でも人と人の間で、助けられ、というのは独立してみてより実感するところです。
普段は一人で作業しているのですが、組織の中で仕事をしていたときより、それはすごく感じます。

まだ独立したての頃、近所のおばさんが椅子の修理を頼みたいと仕事をくれました。
接着剤が劣化して、ぐらついていたその椅子を、接着しなおして持っていきました。
半年ほどした頃、そのおばさんから電話が。直してもらった椅子がまたグラついてきたとのこと。
どうやら接着が甘かったみたいです。
申し訳ありません!と急いで直して、再度持っていきました。
修理代はいくら?というので、今回は自分のミスなのでお代は頂けませんと断りました。
それでも無理矢理私にお金を握らせ、
「いいのよ、持っていきなさい。がんばりなさいよ!」
と言ってくれました。
「はい!ありがとうございます!!」
嬉しかったです。お金をくれた事がではなく、応援してくれた事が。
なんというか、粋だなと思うのです。

この本ではないですが、早川さんも市井の支援者という言葉を使っておられます。若い者に仕事の機会を与える。仕事の機会を得た若い者は、それらの要望をクリアしながら成長していく。
大げさなのかもしれませんが、私は街が自分を育ててくれるような、そんな感覚を抱きます。

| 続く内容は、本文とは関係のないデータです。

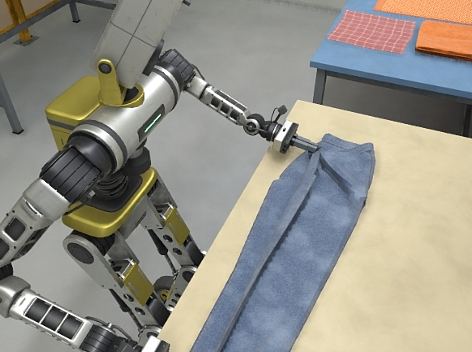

お隣の桐たんす職人さんは、生まれてからずっとここ大田区南千束で生活しています。なので、近所の人はみんな知り合いなんですね。桐たんすの仕事をする傍ら、家具の修理や古物商もしているので、近所の人は家具の事になるとみんなその桐たんす職人さんに相談しにくる。

その職人さんが、ある日、店先で包丁を研いでました。
「なんで包丁研いでんすか?」と聞くと、「近所のおばちゃんが包丁研いでって持ってきたの」って、困った顔して言いました。面倒くさがりながらも、刃物を研いであげてるんですよね。

そんなことまでやってあげるのかという驚きと、嫌々ながらやるその職人さんの人の良さと、なんだか可笑しくて、私にとっては微笑ましい瞬間でした。

でもその姿が、私の目指すところだと思います。
街と自分の、持ちつ持たれつの関係、育てられそのお返しに役に立つ。
個人対個人の関係で、仕事をする。
私が今後どこで仕事をするにしても、そういった地域の人に頼り頼られながら、木工というスキルを活かして生きていきたいと思います。

といいつつ、オリジナルの家具を、私にしか作れない家具をという野望もまだまだありますので、今後もなんのかんの作って、こんなの作ったよって自慢はしていくと思いますが。

最後に早川さんの言葉で締めくくります。モノを作り続けた人の言葉だな、素敵な文章だと思います。

一日の仕事を終えて工房に鍵をかけてから、家路につく。作業台の上には工具と材料が置いてある。倉庫の中には次の仕事の材が寝ている。火の元の確認を反芻する。作業台の上は、明日、手をかけるまでは微動もしない。人が物を作るのである。